Any info/experience on the on the Aerohive queuing behaviour of the AP eth0 interface, I would like to assume if it follows the 8 class aerohive model and the customisable per user queue management( strict vs wrr ) queues also apply for the Eth interface ? The documentation I can find is minimal.

As I am not using a marker policy, the dscp value is maintained correctly for the wired lan as required in all instances.

Towards the client Voice is marked as DSCP 46 and the DSCP value is read by the classifier and marked wmm voice because of the DSCP to aerohive class relationship. It also gains its correct wmm voice marking as a result of automatic marking going onto the wireless medium.  " Note: The egress wireless interface is marked with 802.11e automatically. " Great exactly what we want.

Here is what I have setup currently as a test

My current problem

Towards the LAN from the Wifi client, voice traffic is marked in group policy to DSCP 46 and WMM Video class is also applied to the 802.11 frame by the wifi nic driver. The inbound frame has the 802.11e wmm marking of video and the l3 dscp value of 46. In this case which one wins so to speak,  in term of the classifier and the resulting queue ?

This could important in my case as the classifier map puts dscp value of 46 into the Aerohive Voice queue 6 and the 802.11e tag of Video would put it into Aerohive 5-video by default unless I change the default 802.11e to aerohive class mappings.

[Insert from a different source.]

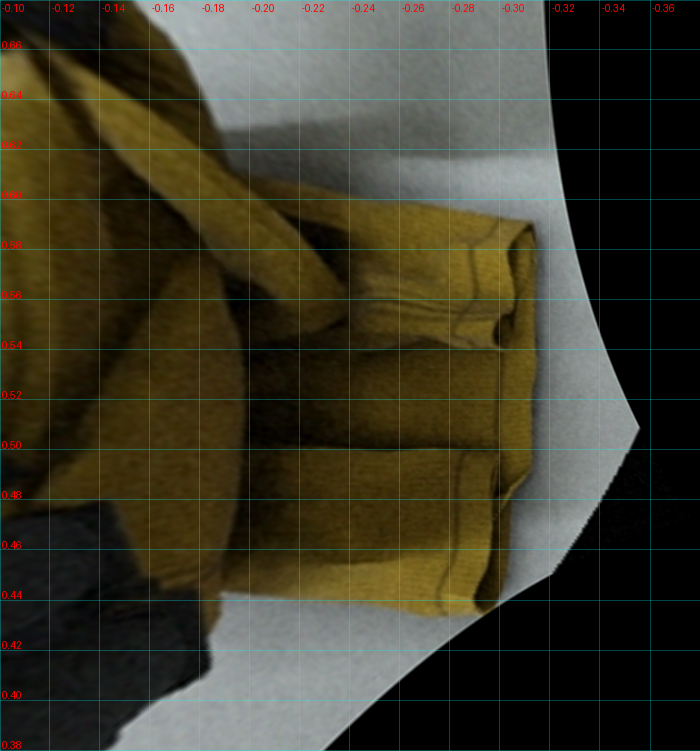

Does disabling 802.11e in the classfier map ignore or just use the defaults, same for dscp ?

From the manual
"The QoS classification tables in this section show the mapping of priority values of QoS classification systems on incoming packets to Aerohive classes. To enable the mapping of one of these classification systems to the Aerohive system, select 802.1p/DiffServ/802.11e, and then select the check box of one of the three systems. You can use the default mappings or modify them if necessary."

I feel a support ticket coming on...

On a side note - I may get the dscp changed to 48 which clears things up, but I'll see on that one.

Hopefully this thead might be useful to other people attempting to support QOS on Wireless.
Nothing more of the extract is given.